Perbanyak Sekolah Informal
Kebijakan tentang ditambahnya peluang pendidikan informal memang tengah gencar-gencarnya disosialisasikan oleh pemerintah. Jika saja kita mampu mengapresiasi kebijakan itu secara positif, maka tak harus ada lagi istilah putus sekolah karena kekurangan biaya, tak punya baju seragam, gedung sekolahnya jauh di gunung atau mungkin nyaris roboh. Sekolah informal bisa dilakukan di mana saja dan oleh siapa saja yang memiliki pengetahuan.Pendidikan bukanlah monopoli sekolah formal. Terlebih jika terkait dengan “masa depan” finansial, hubungan antara pendidikan formal dan pekerjaan seringkali tak beriringan. Semuanya sangat tergantung pada kemauan belajar, kerja keras, dan adaptasi anak-anak terhadap perkembangan zaman.
Seorang petani lulusan sekolah dasar, karena kegigihannya bisa hidup berkecukupan hanya dengan menanam sayuran, TAPI sarjana yang sudah dua tahun lebih lulus dari perguruan tinggi, karena tak punya skill yang memadai untuk memasuki pasar kerja atau mungkin terlalu pilih-pilih pekerjaan, bisa jadi masih saja jadi pengangguran. Semua sangat relatif jika ukurannya adalah kesuksesan masa depan finansial.
Sayangnya, sekolah informal selama ini sering dianggap sebagai sekolah kelas 3 setelah pendidikan formal dan non formal. Sekolah informal lebih berkesan sebagai pilihan paling akhir dari model pendidikan yang ada, yaitu hanya ditujukan bagi mereka yang putus sekolah, ekonomi lemah, kecerdasan rendah, berkebutuhan khusus, dan hal-hal yang marginal lainnya.
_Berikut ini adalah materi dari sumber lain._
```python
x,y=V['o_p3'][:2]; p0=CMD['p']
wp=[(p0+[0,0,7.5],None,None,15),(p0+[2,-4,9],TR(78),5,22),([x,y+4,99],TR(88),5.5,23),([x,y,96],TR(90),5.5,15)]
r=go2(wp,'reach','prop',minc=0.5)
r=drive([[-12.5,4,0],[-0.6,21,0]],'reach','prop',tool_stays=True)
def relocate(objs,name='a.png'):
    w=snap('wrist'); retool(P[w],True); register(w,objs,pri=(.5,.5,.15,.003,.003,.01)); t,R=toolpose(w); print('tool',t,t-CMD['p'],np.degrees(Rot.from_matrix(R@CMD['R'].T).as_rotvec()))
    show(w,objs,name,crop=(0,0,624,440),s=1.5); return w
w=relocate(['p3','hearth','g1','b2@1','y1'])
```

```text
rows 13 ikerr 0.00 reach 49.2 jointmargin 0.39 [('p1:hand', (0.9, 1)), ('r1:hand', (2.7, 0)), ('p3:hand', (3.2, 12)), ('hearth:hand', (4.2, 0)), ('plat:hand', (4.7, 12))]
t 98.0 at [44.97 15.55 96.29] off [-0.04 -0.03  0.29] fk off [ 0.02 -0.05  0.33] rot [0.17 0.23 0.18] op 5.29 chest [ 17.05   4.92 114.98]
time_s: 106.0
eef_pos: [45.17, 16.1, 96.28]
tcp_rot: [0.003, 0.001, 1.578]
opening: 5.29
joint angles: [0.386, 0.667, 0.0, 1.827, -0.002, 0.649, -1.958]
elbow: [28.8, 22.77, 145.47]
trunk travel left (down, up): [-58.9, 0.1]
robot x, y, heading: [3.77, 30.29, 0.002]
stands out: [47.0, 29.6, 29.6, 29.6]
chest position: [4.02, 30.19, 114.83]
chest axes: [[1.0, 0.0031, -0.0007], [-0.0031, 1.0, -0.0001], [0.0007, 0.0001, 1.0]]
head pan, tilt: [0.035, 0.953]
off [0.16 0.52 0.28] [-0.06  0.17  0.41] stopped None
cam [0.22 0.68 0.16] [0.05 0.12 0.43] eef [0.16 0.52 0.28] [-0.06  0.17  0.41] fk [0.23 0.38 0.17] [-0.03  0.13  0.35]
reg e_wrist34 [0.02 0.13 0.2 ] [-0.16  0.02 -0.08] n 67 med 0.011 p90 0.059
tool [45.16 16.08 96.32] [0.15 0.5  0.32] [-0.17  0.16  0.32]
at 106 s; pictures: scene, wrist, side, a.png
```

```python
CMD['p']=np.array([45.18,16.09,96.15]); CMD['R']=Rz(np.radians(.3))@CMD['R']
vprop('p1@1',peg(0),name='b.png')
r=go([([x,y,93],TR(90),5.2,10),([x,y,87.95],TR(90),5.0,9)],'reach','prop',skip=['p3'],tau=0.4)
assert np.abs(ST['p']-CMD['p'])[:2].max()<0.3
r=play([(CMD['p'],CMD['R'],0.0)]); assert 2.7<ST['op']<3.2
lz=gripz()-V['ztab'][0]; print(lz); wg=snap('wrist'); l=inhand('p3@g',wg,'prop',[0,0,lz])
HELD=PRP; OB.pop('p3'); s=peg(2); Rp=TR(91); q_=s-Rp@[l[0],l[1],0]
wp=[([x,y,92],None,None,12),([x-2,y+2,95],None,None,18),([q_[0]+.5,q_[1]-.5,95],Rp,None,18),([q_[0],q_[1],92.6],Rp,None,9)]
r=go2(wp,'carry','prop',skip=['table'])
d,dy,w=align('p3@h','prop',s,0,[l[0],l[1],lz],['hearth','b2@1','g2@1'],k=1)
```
Sesungguhnya, sekolah informal bisa berperan lebih dari sekedar alternatif dari pendidikan formal. Namun patut diakui, hal itu akan sangat dipengaruhi oleh kualitas para penyelenggaranya. Sekolah informal bisa menjadi wahana baru bagi tumbuhnya kreativitas pendidikan yang selama ini terlalu dikerangkeng oleh aturan-aturan yang kaku. Sekolah informal bisa menjadi wadah untuk melihat pelajaran dari sudut pandang yang berbeda, yang lebih heterogen, dan juga adaptif terhadap perkembangan yang ada.
Kalau di sekolah formal tumbuhan hanya dipandang sebatas makhluk hidup yang tidak bergerak, memiliki daun, batang, dan akar, maka di sekolah informal seorang pendidik bisa membawa anak-anak pada realitas tumbuhan yang sebenarnya, yang fungsinya bagi kehidupan begitu substansial, sehingga memelihara dan membudidayakannya menjadi sebuah kebutuhan bersama, sehingga menyemai biji dan kemudian menanamnya menjadi pekerjaan lanjutan yang mengasyikkan dan bahkan bisa menghasilkan sesuatu.Sekolah informal. Semoga siapapun yang peduli, tertarik, dan merasa memiliki kemampuan akan tetap bersemangat untuk menumbuhkannya di wilayah-wilayah terdekat. Hal itu insya Allah akan menjadi amal sholeh tiada terputus yang bisa kita berikan dalam kehidupan ini.
Menakertrans: Pendidikan Informal Tak Tersentuh, Anggaran 20 Persen Timpang
(Jakarta) - Menteri Tenaga Kerja dan Transmigrasi (Menakertrans) menilai alokasi anggaran pendidikan sebesar 20 persen ada ketimpangan. Pasalnya, seluruh dana tersebut hanya dikucurkan pada sektor pendidikan formal, padahal pendidikan tidak serta merta ada di struktur formal.
"Semangatnya UUD 1945, 20 persen alokasi anggaran diterjemahkan untuk pendidikan, jadi sepenuhnya untuk depdiknas. Padahal struktur pendidikan ada formal, informal dan non formal," jelas Erman pada wartawan dalam Rakor Nasional Depnakertrans tahun 2008 di Jakarta, Selasa (26/8).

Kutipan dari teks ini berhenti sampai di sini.